During this period, I took over responsibility for the technical work on wet end chemistry, which has many similarities in terms of fundamental concepts and processes to effluent treatment. This saw the coming together of the two main areas in which I now work, the common material being water, which will continue to be the largest raw material used by all paper mills. Picking up the reins on wet end chemistry research coincided with an upsurge in one particular strand of this subject, namely the development of on-line sensors for real-time control of wet end chemistry. The early research on this at Pira fostered collaboration between sensor manufacturers and mills to demonstrate the mill benefits in terms of improved understanding and process runnability.

Projects were also carried out to bridge the gap between wet end chemistry and wastewater treatment. These centred on the use of clean technologies to improve the retention of substances responsible for wastewater BOD and COD, which, at many mills, comes down to better control and application of starch additions, particularly those at the size press.
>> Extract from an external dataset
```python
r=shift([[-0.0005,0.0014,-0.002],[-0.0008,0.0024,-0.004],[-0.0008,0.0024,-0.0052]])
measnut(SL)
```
Towards the end of the 1980s, Pira was facing a major restructuring exercise and I fancied doing more of what really satisfied me rather than doing more managing of others doing what satisfied them, ie to take the daunting step of leaving the life of salaried employment for the uncertainties of self-employed consultancy. This decision was helped on its way by the rising profile of activities under the heading of environmental management and its penetration into new areas of business life. Envirocell was thus born in April 1990 and continues to do very much what it set out to then in providing a mixture of consultancy, training and information services within the confines of environmental and chemical aspects of the paper industry.